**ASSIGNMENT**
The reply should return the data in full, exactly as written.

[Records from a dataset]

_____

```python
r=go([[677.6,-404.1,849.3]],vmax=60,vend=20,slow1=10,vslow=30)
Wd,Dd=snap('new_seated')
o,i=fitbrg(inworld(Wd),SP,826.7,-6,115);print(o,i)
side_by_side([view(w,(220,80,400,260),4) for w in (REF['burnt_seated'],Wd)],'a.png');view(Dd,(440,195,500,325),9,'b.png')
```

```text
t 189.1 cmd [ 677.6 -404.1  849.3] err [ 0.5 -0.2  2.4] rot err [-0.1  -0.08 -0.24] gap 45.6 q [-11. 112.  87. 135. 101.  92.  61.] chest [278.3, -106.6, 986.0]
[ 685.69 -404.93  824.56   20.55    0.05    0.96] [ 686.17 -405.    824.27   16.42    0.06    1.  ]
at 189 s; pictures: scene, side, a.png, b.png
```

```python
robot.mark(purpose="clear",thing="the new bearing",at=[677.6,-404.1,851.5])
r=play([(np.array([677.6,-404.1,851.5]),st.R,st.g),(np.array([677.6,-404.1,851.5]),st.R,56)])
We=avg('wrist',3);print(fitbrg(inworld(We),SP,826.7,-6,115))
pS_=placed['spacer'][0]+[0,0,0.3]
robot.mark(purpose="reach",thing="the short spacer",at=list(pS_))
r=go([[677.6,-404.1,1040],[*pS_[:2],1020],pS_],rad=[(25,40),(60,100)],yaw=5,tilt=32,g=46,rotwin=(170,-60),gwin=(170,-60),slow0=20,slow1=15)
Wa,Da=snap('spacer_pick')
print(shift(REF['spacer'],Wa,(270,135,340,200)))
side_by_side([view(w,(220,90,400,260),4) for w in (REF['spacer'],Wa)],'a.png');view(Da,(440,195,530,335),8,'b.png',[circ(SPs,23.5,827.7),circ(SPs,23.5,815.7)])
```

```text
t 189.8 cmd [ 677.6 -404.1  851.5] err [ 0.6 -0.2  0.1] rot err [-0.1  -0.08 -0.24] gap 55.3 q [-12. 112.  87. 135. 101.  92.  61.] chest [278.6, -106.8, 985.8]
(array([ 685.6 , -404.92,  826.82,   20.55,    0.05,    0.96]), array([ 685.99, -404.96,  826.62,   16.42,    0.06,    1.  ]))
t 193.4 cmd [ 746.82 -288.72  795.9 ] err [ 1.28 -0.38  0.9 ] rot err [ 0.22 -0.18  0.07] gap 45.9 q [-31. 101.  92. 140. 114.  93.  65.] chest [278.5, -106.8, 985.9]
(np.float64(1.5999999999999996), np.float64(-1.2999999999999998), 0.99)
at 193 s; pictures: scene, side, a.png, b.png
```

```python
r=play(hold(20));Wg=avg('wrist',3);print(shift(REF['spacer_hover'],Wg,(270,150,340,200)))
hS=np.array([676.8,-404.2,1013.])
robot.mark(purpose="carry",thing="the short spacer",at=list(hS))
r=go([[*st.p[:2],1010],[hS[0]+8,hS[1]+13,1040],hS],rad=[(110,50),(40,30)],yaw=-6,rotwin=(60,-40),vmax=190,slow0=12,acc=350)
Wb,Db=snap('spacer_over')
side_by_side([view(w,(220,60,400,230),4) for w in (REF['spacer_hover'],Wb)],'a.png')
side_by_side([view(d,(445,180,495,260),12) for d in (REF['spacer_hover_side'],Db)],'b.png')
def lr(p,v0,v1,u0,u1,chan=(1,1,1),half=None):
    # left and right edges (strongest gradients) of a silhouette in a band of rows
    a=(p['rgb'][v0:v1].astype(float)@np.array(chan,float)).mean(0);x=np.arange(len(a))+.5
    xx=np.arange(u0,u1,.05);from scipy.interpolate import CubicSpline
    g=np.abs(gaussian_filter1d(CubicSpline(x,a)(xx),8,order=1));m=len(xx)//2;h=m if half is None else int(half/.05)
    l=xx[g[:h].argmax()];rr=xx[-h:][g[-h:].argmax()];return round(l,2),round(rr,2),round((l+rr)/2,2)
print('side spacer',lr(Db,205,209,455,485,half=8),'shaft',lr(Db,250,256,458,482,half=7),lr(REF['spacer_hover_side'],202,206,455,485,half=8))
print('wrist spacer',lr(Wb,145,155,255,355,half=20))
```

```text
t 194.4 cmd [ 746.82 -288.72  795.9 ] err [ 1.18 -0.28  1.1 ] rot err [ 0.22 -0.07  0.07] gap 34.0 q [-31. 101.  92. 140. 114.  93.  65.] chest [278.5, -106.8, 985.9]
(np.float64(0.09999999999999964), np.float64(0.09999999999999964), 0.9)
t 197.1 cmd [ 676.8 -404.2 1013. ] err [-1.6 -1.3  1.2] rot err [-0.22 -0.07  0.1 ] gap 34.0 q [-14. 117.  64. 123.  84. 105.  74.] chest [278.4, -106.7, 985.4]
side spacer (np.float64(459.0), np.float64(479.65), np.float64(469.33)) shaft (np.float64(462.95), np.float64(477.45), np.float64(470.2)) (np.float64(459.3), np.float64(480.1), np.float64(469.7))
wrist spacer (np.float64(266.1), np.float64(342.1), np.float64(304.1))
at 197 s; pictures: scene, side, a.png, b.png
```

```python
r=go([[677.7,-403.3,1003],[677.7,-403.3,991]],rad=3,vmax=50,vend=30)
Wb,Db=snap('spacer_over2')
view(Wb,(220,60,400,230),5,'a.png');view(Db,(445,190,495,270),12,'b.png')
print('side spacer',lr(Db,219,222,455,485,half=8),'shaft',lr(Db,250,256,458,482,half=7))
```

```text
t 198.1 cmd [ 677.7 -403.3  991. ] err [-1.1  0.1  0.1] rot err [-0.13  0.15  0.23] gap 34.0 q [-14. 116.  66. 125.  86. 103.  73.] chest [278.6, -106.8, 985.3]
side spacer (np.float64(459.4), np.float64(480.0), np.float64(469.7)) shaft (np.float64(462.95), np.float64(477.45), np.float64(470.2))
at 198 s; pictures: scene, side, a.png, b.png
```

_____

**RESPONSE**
```python
r=go([[677.6,-404.1,849.3]],vmax=60,vend=20,slow1=10,vslow=30)
Wd,Dd=snap('new_seated')
o,i=fitbrg(inworld(Wd),SP,826.7,-6,115);print(o,i)
side_by_side([view(w,(220,80,400,260),4) for w in (REF['burnt_seated'],Wd)],'a.png');view(Dd,(440,195,500,325),9,'b.png')
```

```text
t 189.1 cmd [ 677.6 -404.1  849.3] err [ 0.5 -0.2  2.4] rot err [-0.1  -0.08 -0.24] gap 45.6 q [-11. 112.  87. 135. 101.  92.  61.] chest [278.3, -106.6, 986.0]
[ 685.69 -404.93  824.56   20.55    0.05    0.96] [ 686.17 -405.    824.27   16.42    0.06    1.  ]
at 189 s; pictures: scene, side, a.png, b.png
```

```python
robot.mark(purpose="clear",thing="the new bearing",at=[677.6,-404.1,851.5])
r=play([(np.array([677.6,-404.1,851.5]),st.R,st.g),(np.array([677.6,-404.1,851.5]),st.R,56)])
We=avg('wrist',3);print(fitbrg(inworld(We),SP,826.7,-6,115))
pS_=placed['spacer'][0]+[0,0,0.3]
robot.mark(purpose="reach",thing="the short spacer",at=list(pS_))
r=go([[677.6,-404.1,1040],[*pS_[:2],1020],pS_],rad=[(25,40),(60,100)],yaw=5,tilt=32,g=46,rotwin=(170,-60),gwin=(170,-60),slow0=20,slow1=15)
Wa,Da=snap('spacer_pick')
print(shift(REF['spacer'],Wa,(270,135,340,200)))
side_by_side([view(w,(220,90,400,260),4) for w in (REF['spacer'],Wa)],'a.png');view(Da,(440,195,530,335),8,'b.png',[circ(SPs,23.5,827.7),circ(SPs,23.5,815.7)])
```

```text
t 189.8 cmd [ 677.6 -404.1  851.5] err [ 0.6 -0.2  0.1] rot err [-0.1  -0.08 -0.24] gap 55.3 q [-12. 112.  87. 135. 101.  92.  61.] chest [278.6, -106.8, 985.8]
(array([ 685.6 , -404.92,  826.82,   20.55,    0.05,    0.96]), array([ 685.99, -404.96,  826.62,   16.42,    0.06,    1.  ]))
t 193.4 cmd [ 746.82 -288.72  795.9 ] err [ 1.28 -0.38  0.9 ] rot err [ 0.22 -0.18  0.07] gap 45.9 q [-31. 101.  92. 140. 114.  93.  65.] chest [278.5, -106.8, 985.9]
(np.float64(1.5999999999999996), np.float64(-1.2999999999999998), 0.99)
at 193 s; pictures: scene, side, a.png, b.png
```

```python
r=play(hold(20));Wg=avg('wrist',3);print(shift(REF['spacer_hover'],Wg,(270,150,340,200)))
hS=np.array([676.8,-404.2,1013.])
robot.mark(purpose="carry",thing="the short spacer",at=list(hS))
r=go([[*st.p[:2],1010],[hS[0]+8,hS[1]+13,1040],hS],rad=[(110,50),(40,30)],yaw=-6,rotwin=(60,-40),vmax=190,slow0=12,acc=350)
Wb,Db=snap('spacer_over')
side_by_side([view(w,(220,60,400,230),4) for w in (REF['spacer_hover'],Wb)],'a.png')
side_by_side([view(d,(445,180,495,260),12) for d in (REF['spacer_hover_side'],Db)],'b.png')
def lr(p,v0,v1,u0,u1,chan=(1,1,1),half=None):
    # left and right edges (strongest gradients) of a silhouette in a band of rows
    a=(p['rgb'][v0:v1].astype(float)@np.array(chan,float)).mean(0);x=np.arange(len(a))+.5
    xx=np.arange(u0,u1,.05);from scipy.interpolate import CubicSpline
    g=np.abs(gaussian_filter1d(CubicSpline(x,a)(xx),8,order=1));m=len(xx)//2;h=m if half is None else int(half/.05)
    l=xx[g[:h].argmax()];rr=xx[-h:][g[-h:].argmax()];return round(l,2),round(rr,2),round((l+rr)/2,2)
print('side spacer',lr(Db,205,209,455,485,half=8),'shaft',lr(Db,250,256,458,482,half=7),lr(REF['spacer_hover_side'],202,206,455,485,half=8))
print('wrist spacer',lr(Wb,145,155,255,355,half=20))
```

```text
t 194.4 cmd [ 746.82 -288.72  795.9 ] err [ 1.18 -0.28  1.1 ] rot err [ 0.22 -0.07  0.07] gap 34.0 q [-31. 101.  92. 140. 114.  93.  65.] chest [278.5, -106.8, 985.9]
(np.float64(0.09999999999999964), np.float64(0.09999999999999964), 0.9)
t 197.1 cmd [ 676.8 -404.2 1013. ] err [-1.6 -1.3  1.2] rot err [-0.22 -0.07  0.1 ] gap 34.0 q [-14. 117.  64. 123.  84. 105.  74.] chest [278.4, -106.7, 985.4]
side spacer (np.float64(459.0), np.float64(479.65), np.float64(469.33)) shaft (np.float64(462.95), np.float64(477.45), np.float64(470.2)) (np.float64(459.3), np.float64(480.1), np.float64(469.7))
wrist spacer (np.float64(266.1), np.float64(342.1), np.float64(304.1))
at 197 s; pictures: scene, side, a.png, b.png
```

```python
r=go([[677.7,-403.3,1003],[677.7,-403.3,991]],rad=3,vmax=50,vend=30)
Wb,Db=snap('spacer_over2')
view(Wb,(220,60,400,230),5,'a.png');view(Db,(445,190,495,270),12,'b.png')
print('side spacer',lr(Db,219,222,455,485,half=8),'shaft',lr(Db,250,256,458,482,half=7))
```

```text
t 198.1 cmd [ 677.7 -403.3  991. ] err [-1.1  0.1  0.1] rot err [-0.13  0.15  0.23] gap 34.0 q [-14. 116.  66. 125.  86. 103.  73.] chest [278.6, -106.8, 985.3]
side spacer (np.float64(459.4), np.float64(480.0), np.float64(469.7)) shaft (np.float64(462.95), np.float64(477.45), np.float64(470.2))
at 198 s; pictures: scene, side, a.png, b.png
```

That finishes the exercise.